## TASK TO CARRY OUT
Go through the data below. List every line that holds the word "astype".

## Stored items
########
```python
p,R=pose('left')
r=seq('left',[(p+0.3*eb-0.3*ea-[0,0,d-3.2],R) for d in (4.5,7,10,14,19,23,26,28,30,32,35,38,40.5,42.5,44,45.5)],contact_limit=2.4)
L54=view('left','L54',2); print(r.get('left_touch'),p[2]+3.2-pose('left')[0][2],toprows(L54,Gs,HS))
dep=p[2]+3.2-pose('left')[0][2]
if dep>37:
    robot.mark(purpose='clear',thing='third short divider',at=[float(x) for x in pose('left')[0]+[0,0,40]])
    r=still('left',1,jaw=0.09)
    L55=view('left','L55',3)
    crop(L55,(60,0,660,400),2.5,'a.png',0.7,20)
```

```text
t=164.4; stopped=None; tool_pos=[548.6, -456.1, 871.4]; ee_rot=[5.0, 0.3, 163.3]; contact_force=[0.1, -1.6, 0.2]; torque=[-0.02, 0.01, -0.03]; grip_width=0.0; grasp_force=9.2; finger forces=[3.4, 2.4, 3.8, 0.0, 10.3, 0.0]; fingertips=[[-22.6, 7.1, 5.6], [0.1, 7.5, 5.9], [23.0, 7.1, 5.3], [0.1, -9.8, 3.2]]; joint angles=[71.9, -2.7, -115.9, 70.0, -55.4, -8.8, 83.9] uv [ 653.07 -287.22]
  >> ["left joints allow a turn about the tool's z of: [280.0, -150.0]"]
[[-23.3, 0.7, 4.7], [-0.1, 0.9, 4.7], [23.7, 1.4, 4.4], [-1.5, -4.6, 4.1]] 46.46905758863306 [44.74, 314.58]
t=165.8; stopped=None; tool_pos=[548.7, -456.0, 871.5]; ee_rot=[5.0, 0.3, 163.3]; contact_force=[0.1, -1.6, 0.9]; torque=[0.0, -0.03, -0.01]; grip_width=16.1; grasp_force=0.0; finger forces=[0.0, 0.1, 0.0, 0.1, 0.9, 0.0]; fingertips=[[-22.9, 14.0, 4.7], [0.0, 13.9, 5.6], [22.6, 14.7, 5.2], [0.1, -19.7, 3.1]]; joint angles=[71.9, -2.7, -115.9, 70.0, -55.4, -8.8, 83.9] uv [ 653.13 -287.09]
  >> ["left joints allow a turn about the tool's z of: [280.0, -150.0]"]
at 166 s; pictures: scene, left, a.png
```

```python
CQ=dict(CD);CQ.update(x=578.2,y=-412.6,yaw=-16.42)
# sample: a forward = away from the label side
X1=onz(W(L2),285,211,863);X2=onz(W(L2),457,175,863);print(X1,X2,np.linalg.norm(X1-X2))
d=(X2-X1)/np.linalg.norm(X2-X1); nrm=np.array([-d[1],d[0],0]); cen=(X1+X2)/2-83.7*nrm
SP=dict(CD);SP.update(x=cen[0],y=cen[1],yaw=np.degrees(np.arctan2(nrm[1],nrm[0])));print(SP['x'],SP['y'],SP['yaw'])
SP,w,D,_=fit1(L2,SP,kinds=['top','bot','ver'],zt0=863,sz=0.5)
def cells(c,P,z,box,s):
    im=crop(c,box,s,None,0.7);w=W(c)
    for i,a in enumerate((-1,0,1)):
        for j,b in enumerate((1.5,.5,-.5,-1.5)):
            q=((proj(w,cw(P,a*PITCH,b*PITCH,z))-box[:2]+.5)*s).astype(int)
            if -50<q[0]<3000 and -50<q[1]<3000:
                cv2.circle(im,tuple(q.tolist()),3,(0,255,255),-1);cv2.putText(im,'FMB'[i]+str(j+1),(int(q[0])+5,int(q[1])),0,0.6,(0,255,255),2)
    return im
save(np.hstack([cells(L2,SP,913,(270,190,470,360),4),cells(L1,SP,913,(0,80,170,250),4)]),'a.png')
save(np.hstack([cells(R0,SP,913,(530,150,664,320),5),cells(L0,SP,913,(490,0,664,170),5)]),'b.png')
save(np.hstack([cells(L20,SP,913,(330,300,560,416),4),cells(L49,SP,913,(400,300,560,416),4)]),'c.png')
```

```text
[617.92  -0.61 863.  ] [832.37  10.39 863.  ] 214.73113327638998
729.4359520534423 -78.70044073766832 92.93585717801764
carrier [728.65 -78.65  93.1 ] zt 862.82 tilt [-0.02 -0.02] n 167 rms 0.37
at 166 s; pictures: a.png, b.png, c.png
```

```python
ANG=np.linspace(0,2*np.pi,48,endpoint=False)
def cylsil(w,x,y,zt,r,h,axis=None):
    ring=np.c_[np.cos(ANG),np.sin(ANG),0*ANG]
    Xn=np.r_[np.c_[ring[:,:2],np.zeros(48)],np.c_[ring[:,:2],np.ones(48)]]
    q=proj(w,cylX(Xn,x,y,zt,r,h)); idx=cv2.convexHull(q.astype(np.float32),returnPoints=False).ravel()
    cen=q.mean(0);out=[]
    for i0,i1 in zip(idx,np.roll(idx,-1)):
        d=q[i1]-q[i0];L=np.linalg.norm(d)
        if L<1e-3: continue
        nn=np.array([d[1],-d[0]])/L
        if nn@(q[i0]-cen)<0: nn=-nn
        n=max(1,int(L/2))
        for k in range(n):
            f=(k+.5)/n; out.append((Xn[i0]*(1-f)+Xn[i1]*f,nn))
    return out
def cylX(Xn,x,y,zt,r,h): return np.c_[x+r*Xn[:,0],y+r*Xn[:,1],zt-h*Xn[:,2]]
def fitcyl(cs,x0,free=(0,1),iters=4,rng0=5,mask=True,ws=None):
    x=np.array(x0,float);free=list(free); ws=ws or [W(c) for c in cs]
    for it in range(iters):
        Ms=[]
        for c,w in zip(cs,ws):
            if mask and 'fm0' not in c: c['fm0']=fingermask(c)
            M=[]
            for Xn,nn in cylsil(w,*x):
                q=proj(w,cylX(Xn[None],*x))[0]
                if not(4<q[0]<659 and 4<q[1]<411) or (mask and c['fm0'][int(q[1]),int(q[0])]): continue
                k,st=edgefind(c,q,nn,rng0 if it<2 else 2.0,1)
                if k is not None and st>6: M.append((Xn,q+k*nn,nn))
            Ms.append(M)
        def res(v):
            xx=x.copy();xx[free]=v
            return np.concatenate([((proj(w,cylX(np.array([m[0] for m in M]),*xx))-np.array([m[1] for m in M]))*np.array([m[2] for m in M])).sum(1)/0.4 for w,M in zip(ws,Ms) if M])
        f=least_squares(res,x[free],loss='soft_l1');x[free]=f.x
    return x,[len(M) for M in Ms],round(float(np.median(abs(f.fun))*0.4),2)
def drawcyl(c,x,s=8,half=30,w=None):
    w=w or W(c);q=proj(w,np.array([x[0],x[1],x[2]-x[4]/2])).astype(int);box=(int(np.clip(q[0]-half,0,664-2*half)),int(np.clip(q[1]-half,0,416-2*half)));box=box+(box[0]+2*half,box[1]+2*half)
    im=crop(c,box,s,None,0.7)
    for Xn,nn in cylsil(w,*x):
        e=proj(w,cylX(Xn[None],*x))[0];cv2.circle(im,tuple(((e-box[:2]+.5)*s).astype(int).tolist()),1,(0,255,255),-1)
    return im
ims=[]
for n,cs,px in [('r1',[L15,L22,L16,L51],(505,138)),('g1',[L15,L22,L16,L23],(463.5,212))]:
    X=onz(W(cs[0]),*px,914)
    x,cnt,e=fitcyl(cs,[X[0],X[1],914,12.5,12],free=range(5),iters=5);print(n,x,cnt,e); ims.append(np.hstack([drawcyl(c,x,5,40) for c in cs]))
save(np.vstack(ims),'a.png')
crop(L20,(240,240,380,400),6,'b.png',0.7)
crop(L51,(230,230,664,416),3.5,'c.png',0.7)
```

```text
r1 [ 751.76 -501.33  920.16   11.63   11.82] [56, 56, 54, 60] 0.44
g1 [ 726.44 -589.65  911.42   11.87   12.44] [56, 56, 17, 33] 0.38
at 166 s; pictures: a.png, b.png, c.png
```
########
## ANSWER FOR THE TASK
            q=((proj(w,cw(P,a*PITCH,b*PITCH,z))-box[:2]+.5)*s).astype(int)
    q=proj(w,cylX(Xn,x,y,zt,r,h)); idx=cv2.convexHull(q.astype(np.float32),returnPoints=False).ravel()
    w=w or W(c);q=proj(w,np.array([x[0],x[1],x[2]-x[4]/2])).astype(int);box=(int(np.clip(q[0]-half,0,664-2*half)),int(np.clip(q[1]-half,0,416-2*half)));box=box+(box[0]+2*half,box[1]+2*half)
        e=proj(w,cylX(Xn[None],*x))[0];cv2.circle(im,tuple(((e-box[:2]+.5)*s).astype(int).tolist()),1,(0,255,255),-1)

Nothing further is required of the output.